Actually, it might have been Locale that did both of those tasks. I just looked over the feature listing, and apparently it can configure display, network settings, notification settings, ringtones, volume and wallpaper based on location, calender events, manual timers, contacts or battery / charging levels.
The advertising agency plus the people in marketing who hired them need to be fired. Seriously, this screams of clueless 35 year old white dude thinking that this is what constitutes "cool".
Clueless 35-year-old white guys are the core of their target market. Instead of a clueless guy trying to "cool it up" and failing, perhaps this was a very cool guy trying to "dork it down" and succeeding.
I'm 30 and I thought the ad was cool. Maybe I'm just ahead of the game... and already clueless.
Snide remarks aside, I disagree. The ad works, and I'm exactly who they are selling to, and I was interested. It was hip, rad AND awesome.
Still, Blackberry to me means email. I had one for 2 years and loved the heck out of it. In fact, I was frustrated with my iPhone for a while after the switch. Now I love each for what they are and ad or no ad, it's too bad RIM is walking away from its textual non-media-centric awesomeness.
That's why you don't license shit from beat pushers like Black Eyed Pease; Will.i.m and his PR are pushing their music like crack, and I heavily suspect Payola. They're also heavily in-bed with TicketMaster and those do their bit as well.
The way to do advertising music is to get something naturally cool, but unknown. Mitsubishi struck it big with Dirty Vegas doing the soundtrack for the 2003 Eclipse. Such a good song, you ignored the dancing clown chick riding shotgun. You knew it was successful because Chappelle did a parody of the video.
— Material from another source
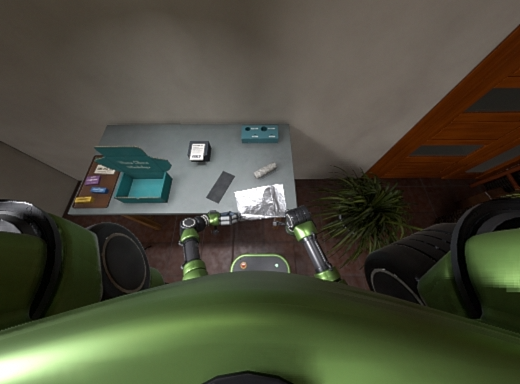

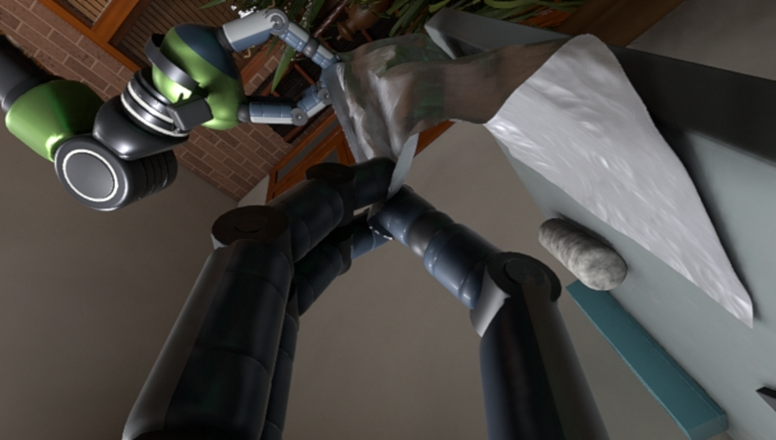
"We have this company working for us in the States called Synch, and they got in touch with Apple," explained Iversen to Songfacts.com. "I think they had this meeting with Steve Jobs himself, and he picked that song out of the bunch and said, 'This is it, this is the new track for the iPod Touch.'
"Apparently he just loved that track, but we never saw it as one of our singles," continues Iversen. "We have some other songs that we thought would be great singles, and that would work cool on the radio, but he really loved that song."
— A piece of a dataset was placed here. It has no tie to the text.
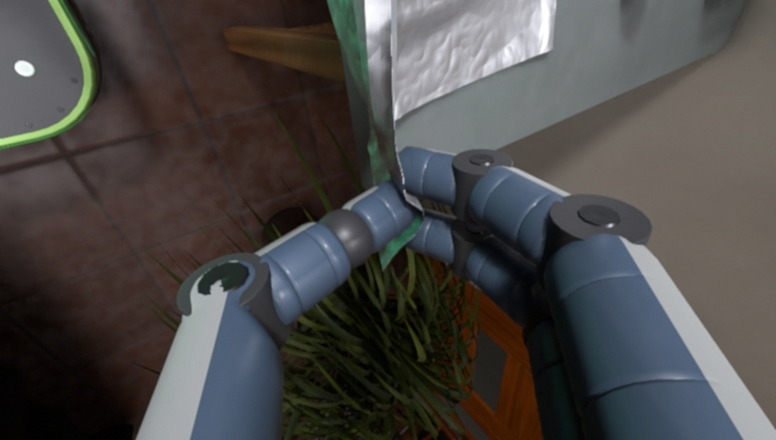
I write Blackberry software as a major component of my day job. I was basically thrown into the position as part of my companies mobile division because nobody else wanted to work with the platform. After a few weeks of learning the platform I understand why.
The Blackberry OS was never designed with general consumers in mind. I'm assuming that RIM was under the impression that the Blackberry API would be used by programmers to develop in-house software. Why do I say this? Until OS 5.x, there's no built in way to determine how to get a Blackberry on the internet. In order to reliably get the device online, you have to sequentially attempt to connect using the six documented connection methods. Ironically, there's an undocumented seventh method that RIM will tell you about for $1,200. The details on how to access this without paying the RIM tax are readily available if you simply google "blackberry undocumented mds-public". The only rationale behind why they'd make this so difficult is that they didn't foresee the advent of 3rd party apps being written for the device, or alternatively, they just don't give a crap and think taxing people who develop for the platform is good business.
Forunately, as of 5.x, they finally provide a closed source class to get your device online; however, 90% or more of the phones on the market don't run 5.x, so you're still stuck figuring out how to do this yourself. This is discussed endlessly on the forums with each programmer posting his or her personal example of how to get their customers online and reading these posts has become pretty comical after a year of working on the platform.
Unfortunately, this is just the tip of the iceberg. Additional pains of working with Blackberries include the following.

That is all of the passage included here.